On the set list were I Try, Oblivion, She Ain't Right for You, When I See You, and Come Together; plus Macy managed to sneak in a very smooth segue into Alabama 3’s Woke Up This Morning.

As for Bowie, the man is a living legend. There's no doubt about that. And, further complicating the personality and psyche of one of the original chameleons of rock 'n' roll was his incredibly friendly and lighthearted banter. On Sunday, he visited the stock show (something, he noted, they don't have back home). He joked about being able to ride a bucking bronco... when he was younger. One can only imagine what it was look to run into David Bowie at the stock show; it would seem to be a culture clash of massive proportions.

Bowie also gave a shout out to the folks at the Tattered Cover, where he delighted in the ability to drink coffee and read all those newspapers for free. This is the same David Bowie who created Ziggy Stardust, but with his casual comments this rock 'n' roll superstar became as accessible as your average Joe.

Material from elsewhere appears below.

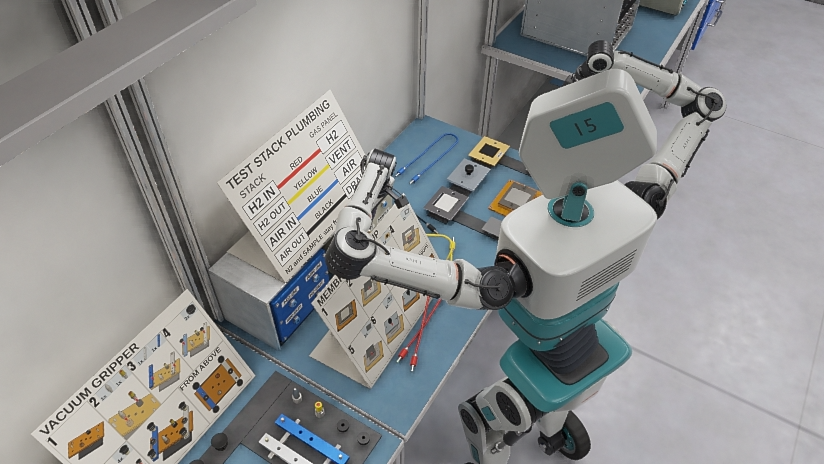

Bowie's 2.25 hour set included the following highlights:
Ashes to Ashes
Ziggy Stardust
New Killer Star
Bring Me the Disco King
Five Years
The Loneliest Guy
She'll Drive the Big Car
Under Pressure
– an outstanding rendition
I’m Afraid of Americans
(Bowie gave us the choice of Fame or Fashion)
Suffragette City
Rebel Rebel
Never Get Old
Blue Jean
All the Young Dudes
China Girl
– we let Dave down; he mistakenly thought we could sing the song on our own (in keeping with Macy's comments that we're all superstars). We were "fucking awful," to use Bowie's Queen's English. He wound up singing the song himself. Ummm... he did it much better than we did.

By the way, the new material from Reality is surprisingly strong when performed live. Bring Me the Disco King in particular gained a lot from Bowie's facial expressions and dramatic gestures.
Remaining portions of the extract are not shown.